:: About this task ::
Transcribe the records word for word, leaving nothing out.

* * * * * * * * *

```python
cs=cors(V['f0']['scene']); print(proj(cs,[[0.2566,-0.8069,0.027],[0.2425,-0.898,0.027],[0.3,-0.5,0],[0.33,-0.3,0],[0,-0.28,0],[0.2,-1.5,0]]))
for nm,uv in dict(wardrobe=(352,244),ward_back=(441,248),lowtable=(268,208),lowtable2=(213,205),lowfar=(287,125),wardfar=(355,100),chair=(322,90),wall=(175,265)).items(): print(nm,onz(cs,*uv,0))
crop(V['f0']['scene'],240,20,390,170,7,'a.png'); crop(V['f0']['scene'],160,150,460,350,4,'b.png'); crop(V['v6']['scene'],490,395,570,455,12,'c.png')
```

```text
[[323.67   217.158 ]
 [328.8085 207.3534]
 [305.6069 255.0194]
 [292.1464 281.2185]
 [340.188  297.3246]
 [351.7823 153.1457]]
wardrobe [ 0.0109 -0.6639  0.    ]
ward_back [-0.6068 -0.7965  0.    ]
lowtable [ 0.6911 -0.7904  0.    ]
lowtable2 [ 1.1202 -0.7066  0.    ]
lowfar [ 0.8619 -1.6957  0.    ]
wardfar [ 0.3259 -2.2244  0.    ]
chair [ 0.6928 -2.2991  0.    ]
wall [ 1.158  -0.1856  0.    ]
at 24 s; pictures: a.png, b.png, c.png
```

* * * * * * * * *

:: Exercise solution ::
```python
cs=cors(V['f0']['scene']); print(proj(cs,[[0.2566,-0.8069,0.027],[0.2425,-0.898,0.027],[0.3,-0.5,0],[0.33,-0.3,0],[0,-0.28,0],[0.2,-1.5,0]]))
for nm,uv in dict(wardrobe=(352,244),ward_back=(441,248),lowtable=(268,208),lowtable2=(213,205),lowfar=(287,125),wardfar=(355,100),chair=(322,90),wall=(175,265)).items(): print(nm,onz(cs,*uv,0))
crop(V['f0']['scene'],240,20,390,170,7,'a.png'); crop(V['f0']['scene'],160,150,460,350,4,'b.png'); crop(V['v6']['scene'],490,395,570,455,12,'c.png')
```

```text
[[323.67   217.158 ]
 [328.8085 207.3534]
 [305.6069 255.0194]
 [292.1464 281.2185]
 [340.188  297.3246]
 [351.7823 153.1457]]
wardrobe [ 0.0109 -0.6639  0.    ]
ward_back [-0.6068 -0.7965  0.    ]
lowtable [ 0.6911 -0.7904  0.    ]
lowtable2 [ 1.1202 -0.7066  0.    ]
lowfar [ 0.8619 -1.6957  0.    ]
wardfar [ 0.3259 -2.2244  0.    ]
chair [ 0.6928 -2.2991  0.    ]
wall [ 1.158  -0.1856  0.    ]
at 24 s; pictures: a.png, b.png, c.png
```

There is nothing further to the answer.